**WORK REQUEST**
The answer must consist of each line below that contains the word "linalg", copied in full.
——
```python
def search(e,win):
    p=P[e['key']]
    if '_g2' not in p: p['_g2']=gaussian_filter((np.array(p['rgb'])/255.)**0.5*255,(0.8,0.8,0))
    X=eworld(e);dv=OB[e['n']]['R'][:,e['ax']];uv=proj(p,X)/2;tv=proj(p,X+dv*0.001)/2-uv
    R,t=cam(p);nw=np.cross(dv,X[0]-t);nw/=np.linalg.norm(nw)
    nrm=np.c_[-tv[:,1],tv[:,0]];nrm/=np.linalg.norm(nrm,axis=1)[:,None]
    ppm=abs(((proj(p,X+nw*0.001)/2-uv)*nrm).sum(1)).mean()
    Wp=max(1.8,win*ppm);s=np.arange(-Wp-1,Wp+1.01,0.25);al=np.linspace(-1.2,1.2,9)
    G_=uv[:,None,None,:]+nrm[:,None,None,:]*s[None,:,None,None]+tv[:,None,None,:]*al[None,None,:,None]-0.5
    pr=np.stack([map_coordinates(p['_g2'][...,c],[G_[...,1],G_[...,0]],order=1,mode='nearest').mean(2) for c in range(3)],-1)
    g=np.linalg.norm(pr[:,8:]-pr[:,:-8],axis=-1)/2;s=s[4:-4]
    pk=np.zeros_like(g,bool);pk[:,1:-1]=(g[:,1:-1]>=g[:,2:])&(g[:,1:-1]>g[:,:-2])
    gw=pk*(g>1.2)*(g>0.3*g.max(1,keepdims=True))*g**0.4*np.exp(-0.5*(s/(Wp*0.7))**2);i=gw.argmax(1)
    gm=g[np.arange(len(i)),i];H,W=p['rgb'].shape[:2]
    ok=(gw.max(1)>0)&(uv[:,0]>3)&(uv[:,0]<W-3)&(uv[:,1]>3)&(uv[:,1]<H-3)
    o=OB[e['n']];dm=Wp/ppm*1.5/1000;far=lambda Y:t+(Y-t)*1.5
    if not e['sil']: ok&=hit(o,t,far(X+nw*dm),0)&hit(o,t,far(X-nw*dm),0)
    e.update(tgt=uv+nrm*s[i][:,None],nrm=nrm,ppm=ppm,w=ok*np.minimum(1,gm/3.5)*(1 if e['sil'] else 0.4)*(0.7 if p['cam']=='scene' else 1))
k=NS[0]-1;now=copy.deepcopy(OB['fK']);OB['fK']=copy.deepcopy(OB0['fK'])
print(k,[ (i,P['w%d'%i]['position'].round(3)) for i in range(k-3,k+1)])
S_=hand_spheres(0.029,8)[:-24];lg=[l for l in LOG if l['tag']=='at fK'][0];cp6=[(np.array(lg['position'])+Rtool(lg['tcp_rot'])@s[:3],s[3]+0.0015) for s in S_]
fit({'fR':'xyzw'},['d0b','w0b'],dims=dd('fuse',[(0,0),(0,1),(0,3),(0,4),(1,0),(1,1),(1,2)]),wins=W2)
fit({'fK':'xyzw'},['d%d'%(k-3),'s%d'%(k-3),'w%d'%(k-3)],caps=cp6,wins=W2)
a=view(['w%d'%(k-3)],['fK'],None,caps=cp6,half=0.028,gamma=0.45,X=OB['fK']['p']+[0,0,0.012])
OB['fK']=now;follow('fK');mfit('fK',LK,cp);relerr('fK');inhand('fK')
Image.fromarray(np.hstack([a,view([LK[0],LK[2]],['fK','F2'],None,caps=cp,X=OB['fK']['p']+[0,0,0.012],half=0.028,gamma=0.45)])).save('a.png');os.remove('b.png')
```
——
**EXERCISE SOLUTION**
    R,t=cam(p);nw=np.cross(dv,X[0]-t);nw/=np.linalg.norm(nw)
    nrm=np.c_[-tv[:,1],tv[:,0]];nrm/=np.linalg.norm(nrm,axis=1)[:,None]
    g=np.linalg.norm(pr[:,8:]-pr[:,:-8],axis=-1)/2;s=s[4:-4]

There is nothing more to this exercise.